A difftime class object records a time span of seconds, minutes, hours, days, or weeks.

This ambiguity can make difftimes a little painful to work with, so lubridate provides an alternative which always uses seconds: the duration.

as.duration(h_age)

[1] "1355529600s (~42.95 years)"

Durations

Durations come with a bunch of convenient constructors:

dseconds(15)

[1] "15s"

dminutes(10)

[1] "600s (~10 minutes)"

dhours(c(12, 24))

[1] "43200s (~12 hours)" "86400s (~1 days)"  

ddays(0:5)

[1] "0s"                "86400s (~1 days)"  "172800s (~2 days)"
[4] "259200s (~3 days)" "345600s (~4 days)" "432000s (~5 days)"

dweeks(3)

[1] "1814400s (~3 weeks)"

dyears(1)

[1] "31557600s (~1 years)"

Durations

• Durations always record the time span in seconds.

• Larger units are created by converting minutes, hours, days, weeks, and years to seconds: 60 seconds in a minute, 60 minutes in an hour, 24 hours in a day, and 7 days in a week.

• Larger time units are more problematic.

• A year uses the “average” number of days in a year, i.e. 365.25.

• There’s no way to convert a month to a duration, because there’s just too much variation.

Add and multiply durations

You can add and multiply durations:

2 * dyears(1)

[1] "63115200s (~2 years)"

dyears(1) + dweeks(12) + dhours(15)

[1] "38869200s (~1.23 years)"

Add and substract durations

You can add and subtract durations to and from days:

tomorrow <- today() + ddays(1)
tomorrow

[1] "2025-04-11"

last_year <- today() - dyears(1)
last_year

[1] "2024-04-09 18:00:00 UTC"

Whatch for unexpected results

However, because durations represent an exact number of seconds, sometimes you might get an unexpected result:

one_am <- ymd_hms("2026-03-08 01:00:00", tz = "America/New_York")

one_am

[1] "2026-03-08 01:00:00 EST"

one_am + ddays(1)

[1] "2026-03-09 02:00:00 EDT"

Why is one day after 1am March 8, 2am March 9? If you look carefully at the date you might also notice that the time zones have changed. March 8 only has 23 hours because it’s when DST starts, so if we add a full days worth of seconds we end up with a different time.

Periods

Periods

Lubridate provides periods solve this problem.

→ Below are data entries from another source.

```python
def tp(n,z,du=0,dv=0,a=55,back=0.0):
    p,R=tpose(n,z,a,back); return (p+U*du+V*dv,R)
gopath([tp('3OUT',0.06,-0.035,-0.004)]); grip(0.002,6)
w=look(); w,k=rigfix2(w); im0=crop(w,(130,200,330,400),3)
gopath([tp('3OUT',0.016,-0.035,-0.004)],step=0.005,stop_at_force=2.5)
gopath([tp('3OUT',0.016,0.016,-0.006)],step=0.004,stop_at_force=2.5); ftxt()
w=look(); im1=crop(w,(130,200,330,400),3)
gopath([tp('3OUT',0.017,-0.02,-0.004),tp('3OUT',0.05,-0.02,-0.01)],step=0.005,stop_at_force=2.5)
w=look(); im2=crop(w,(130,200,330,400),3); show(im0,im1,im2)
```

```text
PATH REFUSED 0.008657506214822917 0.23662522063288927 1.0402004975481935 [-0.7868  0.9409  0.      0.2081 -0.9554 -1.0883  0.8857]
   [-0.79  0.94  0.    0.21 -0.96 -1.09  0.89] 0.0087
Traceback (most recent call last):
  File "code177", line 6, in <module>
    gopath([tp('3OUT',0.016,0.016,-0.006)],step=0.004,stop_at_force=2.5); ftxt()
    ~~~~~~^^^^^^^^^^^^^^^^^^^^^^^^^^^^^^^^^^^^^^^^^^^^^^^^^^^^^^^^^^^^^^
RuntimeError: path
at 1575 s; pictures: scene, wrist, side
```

Periods are time spans but don’t have a fixed length in seconds, instead they work with “human” times, like days and months.

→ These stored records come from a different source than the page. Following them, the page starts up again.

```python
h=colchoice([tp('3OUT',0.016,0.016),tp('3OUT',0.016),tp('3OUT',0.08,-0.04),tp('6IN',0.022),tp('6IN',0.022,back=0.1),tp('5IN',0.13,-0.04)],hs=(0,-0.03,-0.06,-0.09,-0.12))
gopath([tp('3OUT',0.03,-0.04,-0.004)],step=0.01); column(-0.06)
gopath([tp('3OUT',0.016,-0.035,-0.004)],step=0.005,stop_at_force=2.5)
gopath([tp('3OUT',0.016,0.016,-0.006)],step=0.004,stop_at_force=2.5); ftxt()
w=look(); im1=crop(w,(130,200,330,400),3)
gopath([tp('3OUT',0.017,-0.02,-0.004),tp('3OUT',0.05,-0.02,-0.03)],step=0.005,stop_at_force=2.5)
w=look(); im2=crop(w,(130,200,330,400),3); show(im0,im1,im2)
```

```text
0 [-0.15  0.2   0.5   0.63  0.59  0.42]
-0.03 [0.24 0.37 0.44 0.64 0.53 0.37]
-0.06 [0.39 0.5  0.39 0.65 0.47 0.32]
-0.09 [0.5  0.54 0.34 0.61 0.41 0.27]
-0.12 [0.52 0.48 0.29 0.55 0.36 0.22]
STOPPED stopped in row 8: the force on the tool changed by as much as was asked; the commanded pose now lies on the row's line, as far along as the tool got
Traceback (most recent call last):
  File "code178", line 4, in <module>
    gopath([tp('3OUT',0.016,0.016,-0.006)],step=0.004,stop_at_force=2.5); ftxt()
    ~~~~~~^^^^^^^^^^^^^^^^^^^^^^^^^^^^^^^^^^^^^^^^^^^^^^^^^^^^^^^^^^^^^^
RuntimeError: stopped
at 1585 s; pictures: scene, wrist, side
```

That allows them to work in a more intuitive way:

one_am

[1] "2026-03-08 01:00:00 EST"

one_am + days(1)

[1] "2026-03-09 01:00:00 EDT"

Periods

Like durations, periods can be created with a number of friendly constructor functions.

hours(c(12, 24))

[1] "12H 0M 0S" "24H 0M 0S"

days(7)

[1] "7d 0H 0M 0S"

months(1:6)

[1] "1m 0d 0H 0M 0S" "2m 0d 0H 0M 0S" "3m 0d 0H 0M 0S" "4m 0d 0H 0M 0S"
[5] "5m 0d 0H 0M 0S" "6m 0d 0H 0M 0S"

Periods

You can add and multiply periods:

10 * (months(6) + days(1))

[1] "60m 10d 0H 0M 0S"

days(50) + hours(25) + minutes(2)

[1] "50d 25H 2M 0S"

Periods

And of course, add them to dates. Compared to durations, periods are more likely to do what you expect:

# A leap year
ymd("2024-01-01") + dyears(1)

[1] "2024-12-31 06:00:00 UTC"

ymd("2024-01-01") + years(1)

[1] "2025-01-01"

# Daylight saving time
one_am + ddays(1)

[1] "2026-03-09 02:00:00 EDT"

one_am + days(1)

[1] "2026-03-09 01:00:00 EDT"

Time zones

Time zones

Time zones are an enormously complicated topic because of their interaction with geopolitical entities. Fortunately we don’t need to dig into all the details as they’re not all important for data analysis, but there are a few challenges we’ll need to tackle head on.